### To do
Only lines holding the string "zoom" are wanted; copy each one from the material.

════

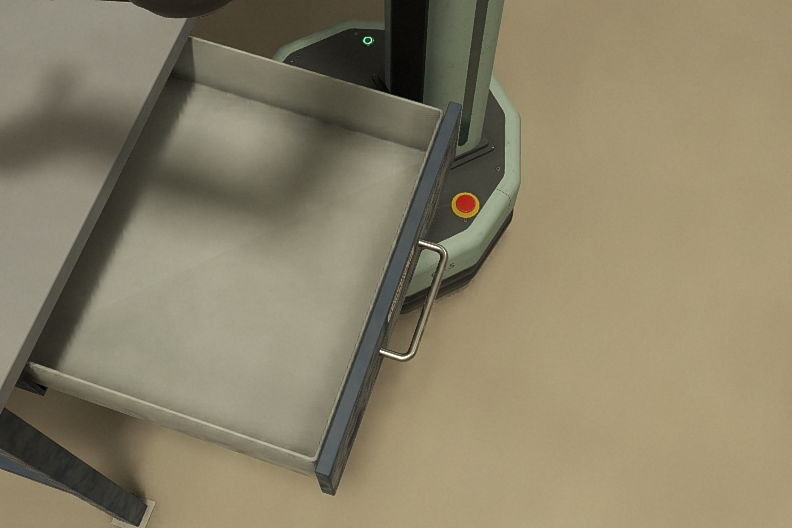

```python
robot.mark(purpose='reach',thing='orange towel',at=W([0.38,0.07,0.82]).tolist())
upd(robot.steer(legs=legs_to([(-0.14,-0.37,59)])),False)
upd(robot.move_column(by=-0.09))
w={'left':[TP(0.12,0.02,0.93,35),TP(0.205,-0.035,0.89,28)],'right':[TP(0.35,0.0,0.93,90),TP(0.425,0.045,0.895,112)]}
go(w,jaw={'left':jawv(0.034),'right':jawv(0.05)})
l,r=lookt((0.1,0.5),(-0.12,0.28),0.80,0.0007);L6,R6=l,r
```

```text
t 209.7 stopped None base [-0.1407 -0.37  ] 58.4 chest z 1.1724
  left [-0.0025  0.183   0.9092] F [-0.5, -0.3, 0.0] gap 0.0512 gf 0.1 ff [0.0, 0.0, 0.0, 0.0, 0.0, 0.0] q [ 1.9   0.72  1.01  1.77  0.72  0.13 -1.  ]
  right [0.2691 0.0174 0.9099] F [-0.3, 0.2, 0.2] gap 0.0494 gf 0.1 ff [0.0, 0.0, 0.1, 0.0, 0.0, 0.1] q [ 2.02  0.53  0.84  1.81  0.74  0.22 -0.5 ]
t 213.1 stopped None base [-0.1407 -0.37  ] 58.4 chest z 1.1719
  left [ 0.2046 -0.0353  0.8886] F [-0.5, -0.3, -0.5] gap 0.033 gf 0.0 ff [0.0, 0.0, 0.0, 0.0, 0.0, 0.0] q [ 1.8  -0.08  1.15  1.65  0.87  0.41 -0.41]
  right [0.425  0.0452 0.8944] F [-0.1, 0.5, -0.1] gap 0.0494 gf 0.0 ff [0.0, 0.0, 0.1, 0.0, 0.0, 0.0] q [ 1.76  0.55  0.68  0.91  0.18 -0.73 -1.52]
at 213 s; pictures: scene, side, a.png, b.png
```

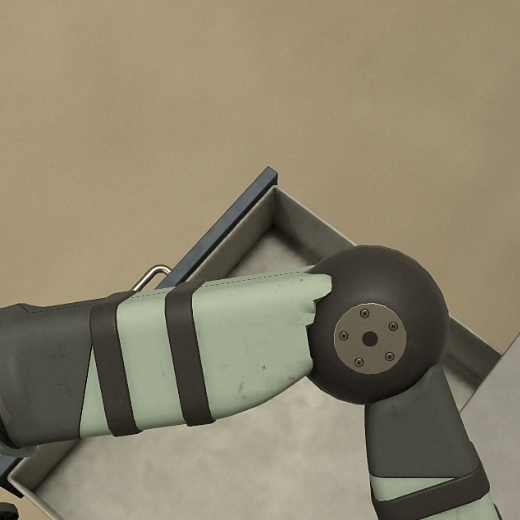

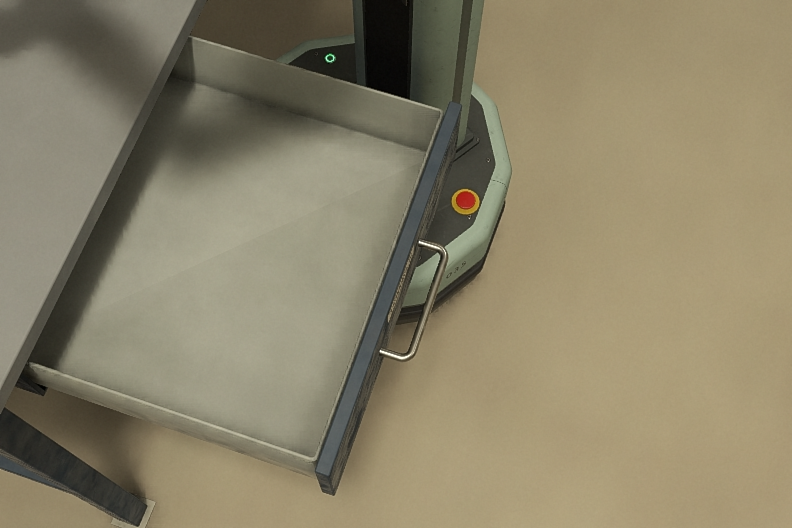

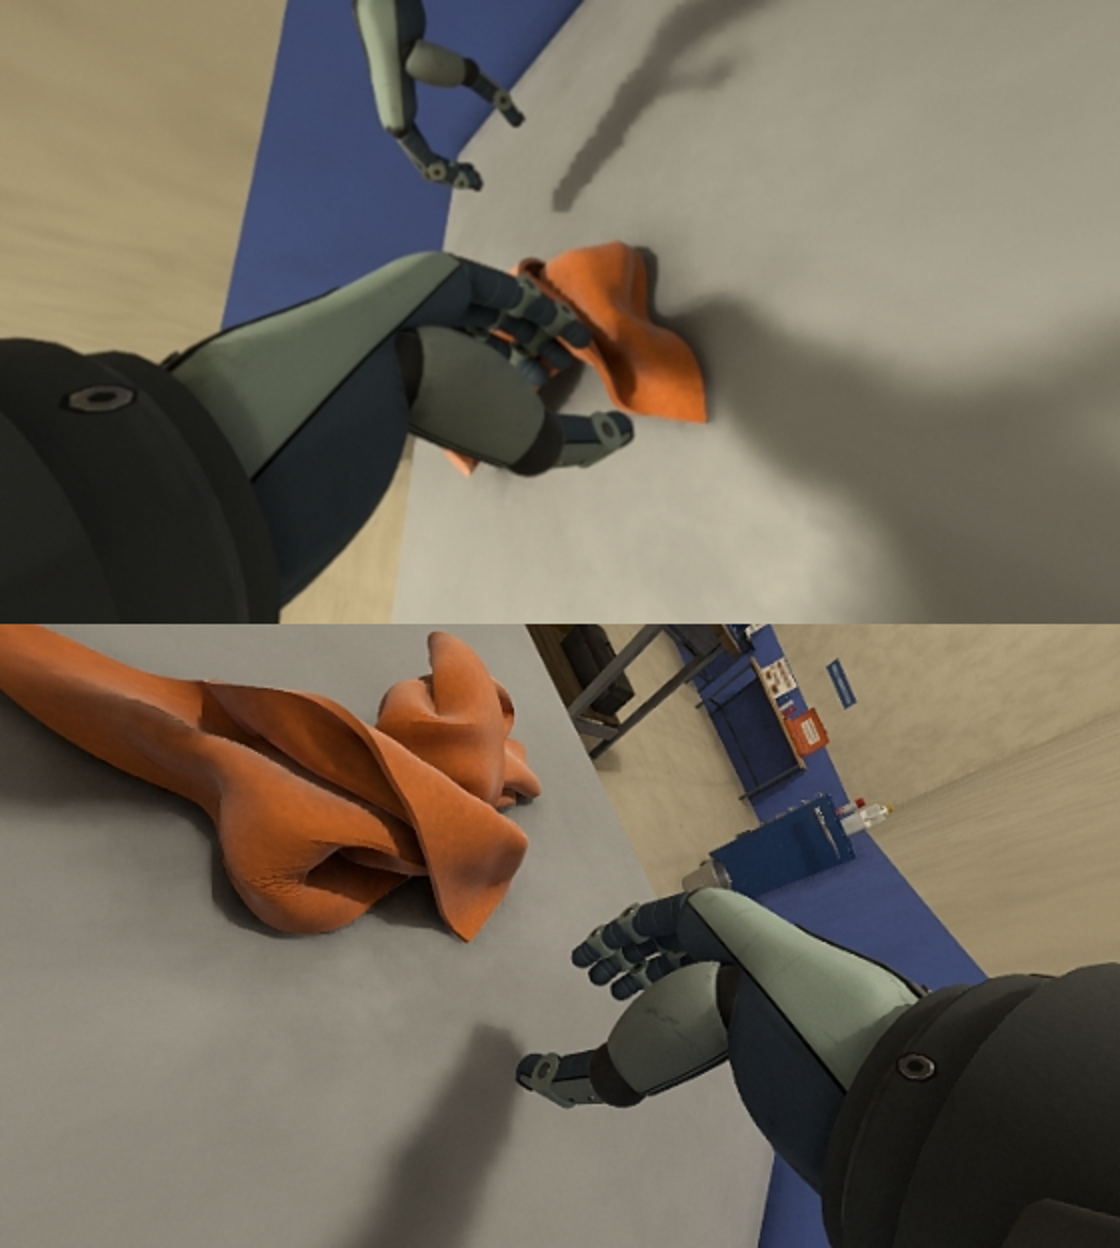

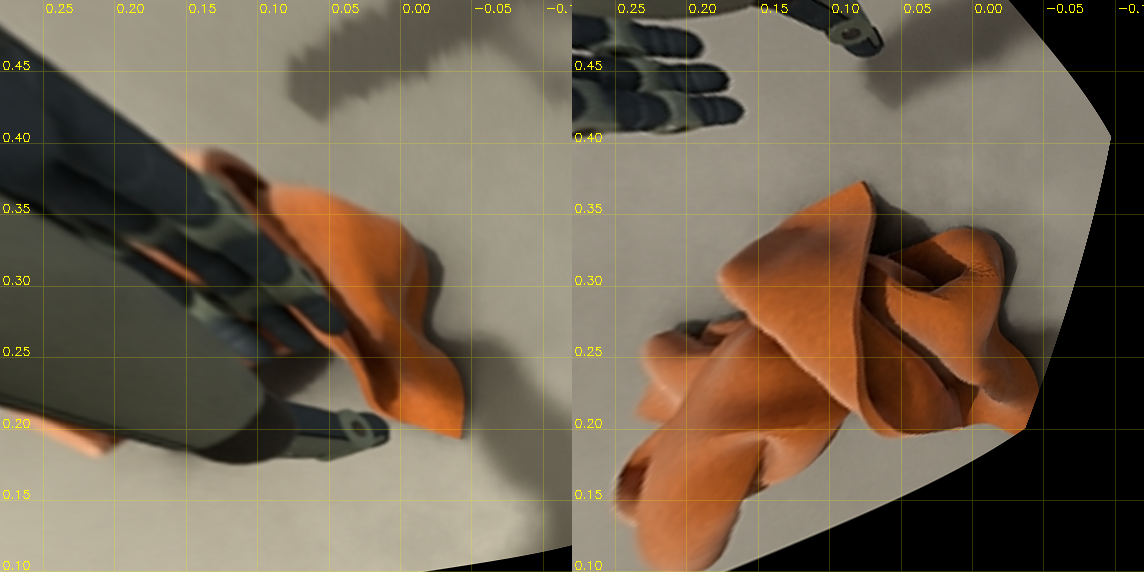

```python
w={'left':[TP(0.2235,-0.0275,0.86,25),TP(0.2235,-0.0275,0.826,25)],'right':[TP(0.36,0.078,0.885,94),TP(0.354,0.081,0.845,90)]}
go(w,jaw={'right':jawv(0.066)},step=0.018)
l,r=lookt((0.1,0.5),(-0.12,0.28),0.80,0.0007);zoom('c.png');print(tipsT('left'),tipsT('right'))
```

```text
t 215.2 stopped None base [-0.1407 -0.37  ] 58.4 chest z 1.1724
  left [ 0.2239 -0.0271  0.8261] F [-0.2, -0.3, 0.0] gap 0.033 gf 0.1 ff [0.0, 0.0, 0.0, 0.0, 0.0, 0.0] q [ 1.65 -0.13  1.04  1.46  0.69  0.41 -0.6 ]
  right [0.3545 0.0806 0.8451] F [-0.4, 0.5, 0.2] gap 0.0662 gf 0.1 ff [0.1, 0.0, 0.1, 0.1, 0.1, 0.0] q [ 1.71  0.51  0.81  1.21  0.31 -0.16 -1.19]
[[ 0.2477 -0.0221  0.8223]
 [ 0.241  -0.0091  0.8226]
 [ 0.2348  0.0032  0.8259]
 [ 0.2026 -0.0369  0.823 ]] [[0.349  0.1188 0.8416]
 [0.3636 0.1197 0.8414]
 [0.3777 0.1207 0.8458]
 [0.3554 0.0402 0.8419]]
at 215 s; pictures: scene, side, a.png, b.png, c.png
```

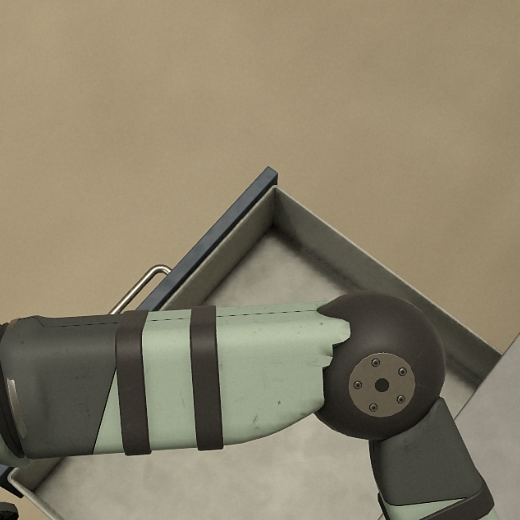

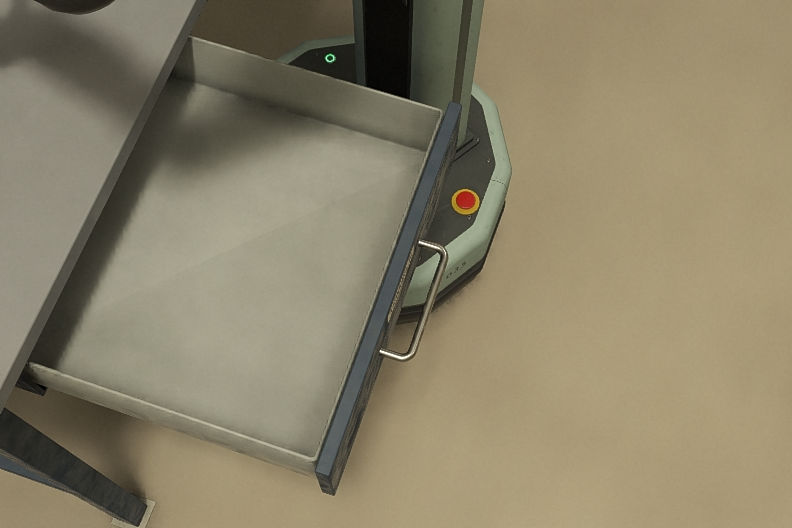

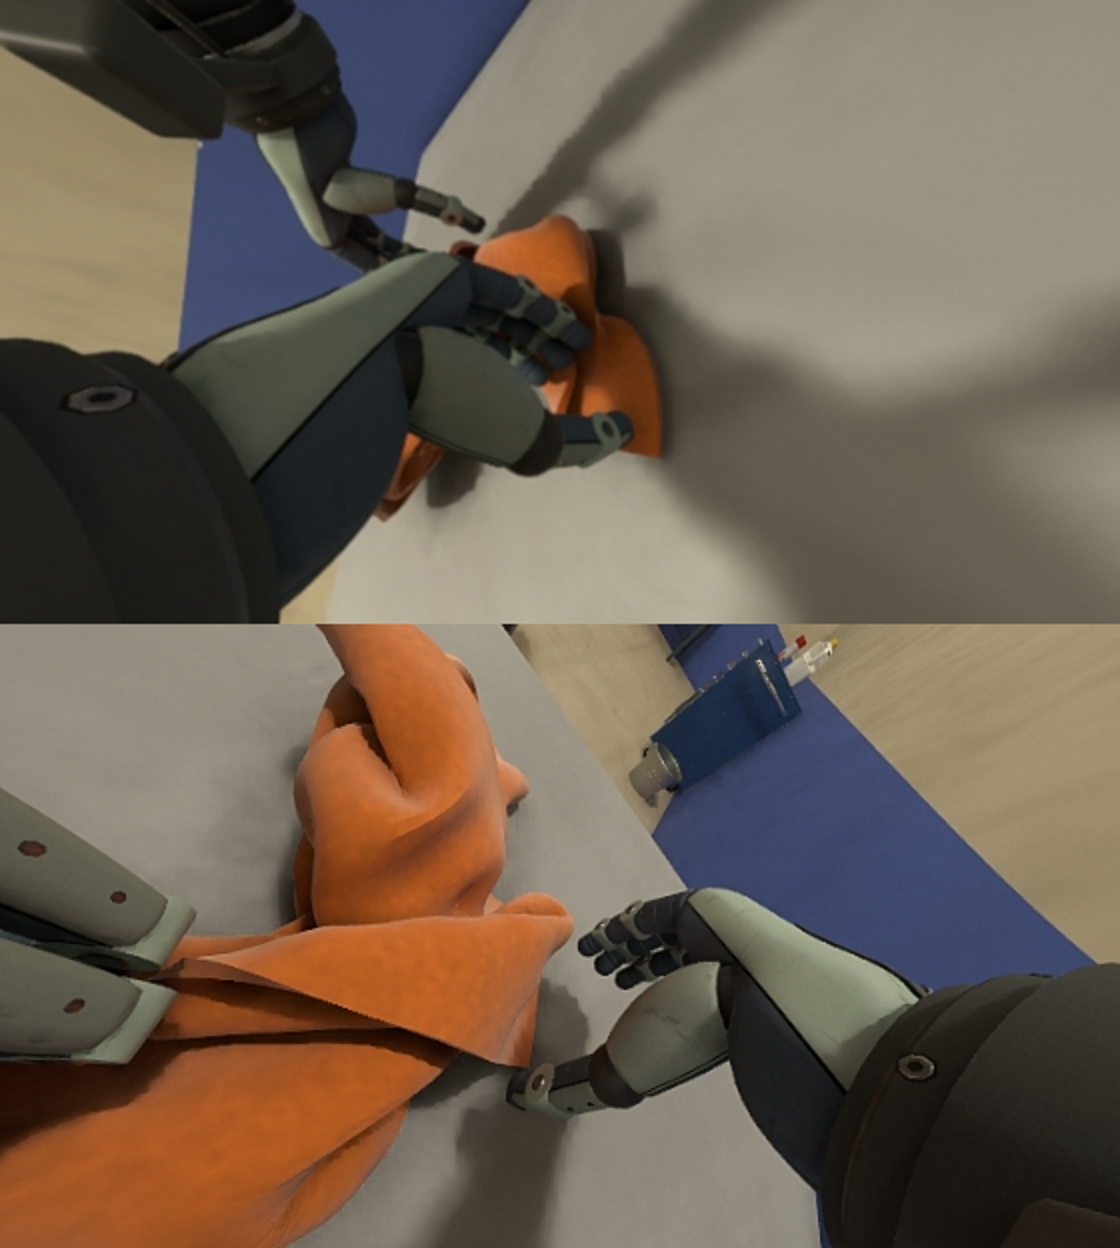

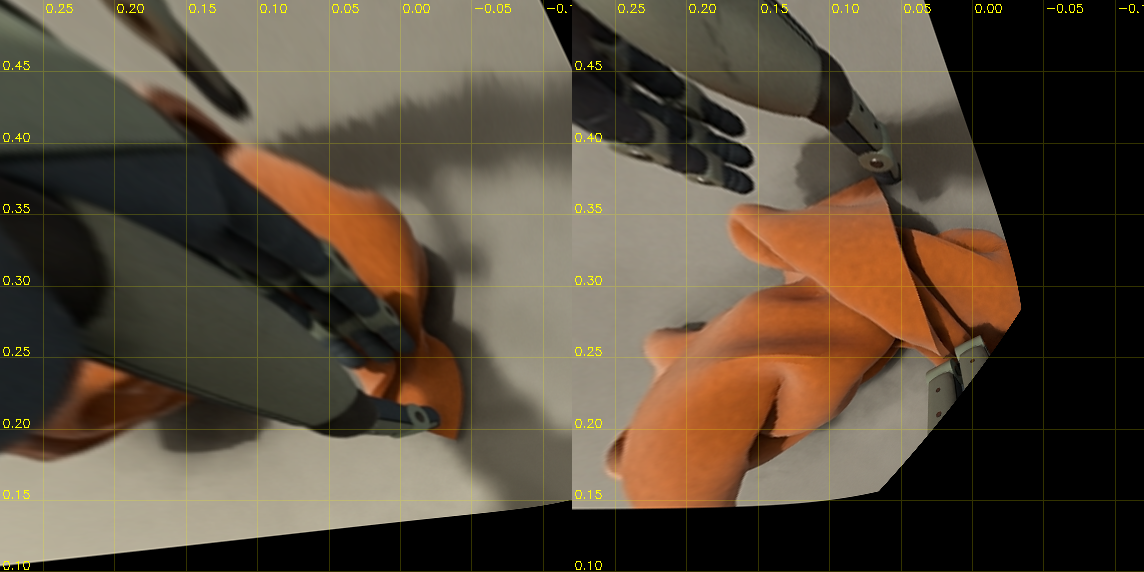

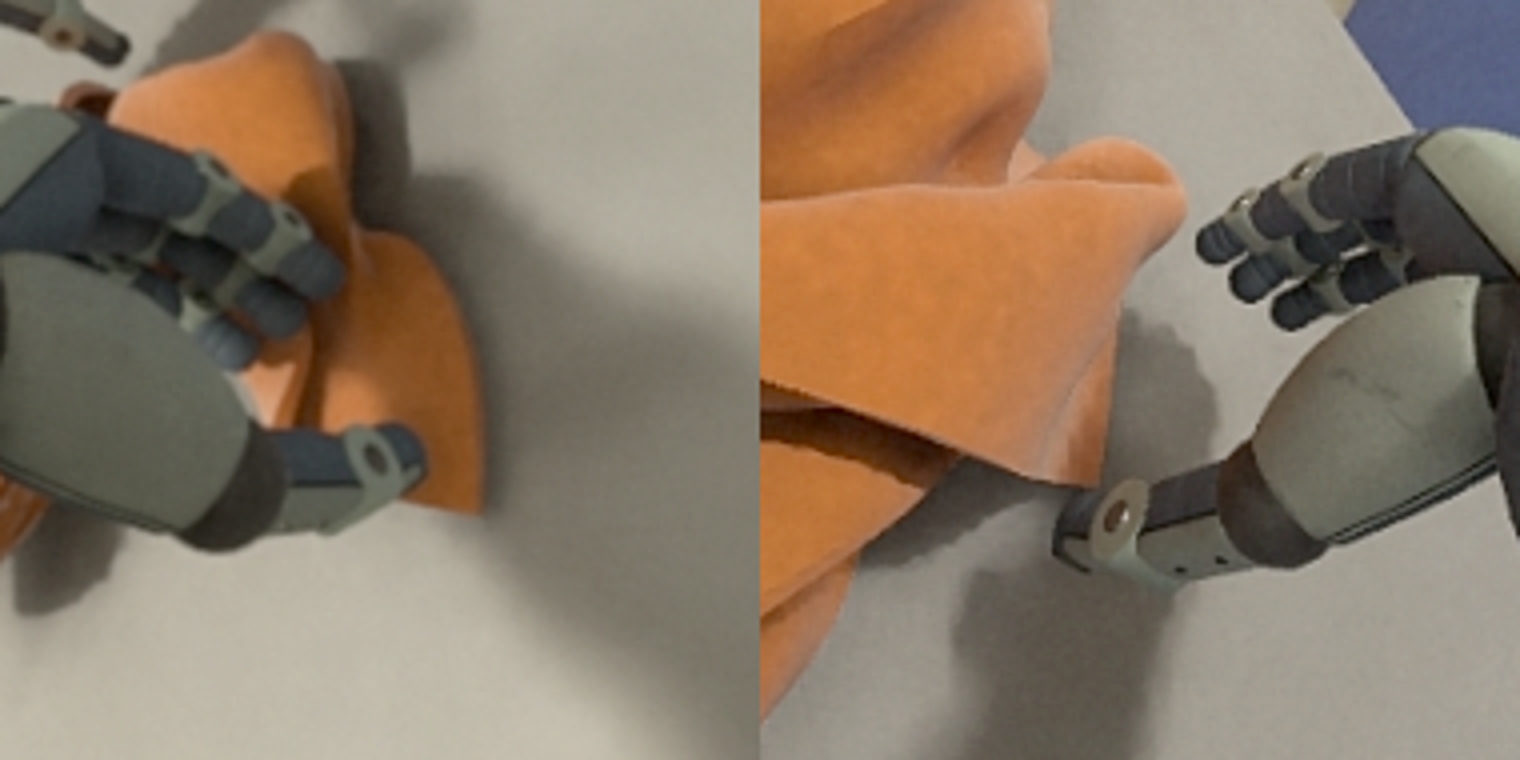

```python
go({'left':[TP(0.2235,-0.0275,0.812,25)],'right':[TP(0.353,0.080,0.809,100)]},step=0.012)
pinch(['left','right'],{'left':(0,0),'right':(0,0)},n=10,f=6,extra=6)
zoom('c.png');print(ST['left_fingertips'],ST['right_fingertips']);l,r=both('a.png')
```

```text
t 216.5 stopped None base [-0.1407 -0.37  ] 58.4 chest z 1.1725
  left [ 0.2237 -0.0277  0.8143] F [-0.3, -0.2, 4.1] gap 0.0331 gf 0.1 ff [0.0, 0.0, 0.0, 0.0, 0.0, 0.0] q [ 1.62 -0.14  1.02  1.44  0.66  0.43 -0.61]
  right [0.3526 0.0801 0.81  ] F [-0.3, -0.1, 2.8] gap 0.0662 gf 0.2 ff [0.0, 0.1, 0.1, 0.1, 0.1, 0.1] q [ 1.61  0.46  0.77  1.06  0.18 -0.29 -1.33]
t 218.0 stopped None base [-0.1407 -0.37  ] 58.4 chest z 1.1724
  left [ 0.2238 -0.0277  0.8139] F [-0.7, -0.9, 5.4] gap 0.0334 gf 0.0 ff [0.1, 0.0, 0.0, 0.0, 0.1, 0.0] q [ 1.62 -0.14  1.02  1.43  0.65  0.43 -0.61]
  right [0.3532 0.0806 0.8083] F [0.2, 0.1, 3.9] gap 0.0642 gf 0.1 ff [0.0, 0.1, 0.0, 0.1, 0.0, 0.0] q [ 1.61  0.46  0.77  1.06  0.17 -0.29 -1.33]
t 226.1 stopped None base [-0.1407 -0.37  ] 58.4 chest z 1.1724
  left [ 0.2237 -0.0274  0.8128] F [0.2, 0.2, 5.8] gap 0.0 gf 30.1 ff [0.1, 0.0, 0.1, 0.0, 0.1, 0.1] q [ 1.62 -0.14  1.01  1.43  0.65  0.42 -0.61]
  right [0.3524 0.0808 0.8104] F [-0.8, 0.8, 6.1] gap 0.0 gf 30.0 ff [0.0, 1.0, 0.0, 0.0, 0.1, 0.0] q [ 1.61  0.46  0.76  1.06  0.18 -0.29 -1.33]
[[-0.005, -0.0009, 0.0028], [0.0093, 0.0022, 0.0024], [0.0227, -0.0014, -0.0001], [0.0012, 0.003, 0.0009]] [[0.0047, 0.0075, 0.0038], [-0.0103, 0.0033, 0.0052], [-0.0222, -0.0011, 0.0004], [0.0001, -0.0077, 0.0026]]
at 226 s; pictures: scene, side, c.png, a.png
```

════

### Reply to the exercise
l,r=lookt((0.1,0.5),(-0.12,0.28),0.80,0.0007);zoom('c.png');print(tipsT('left'),tipsT('right'))
zoom('c.png');print(ST['left_fingertips'],ST['right_fingertips']);l,r=both('a.png')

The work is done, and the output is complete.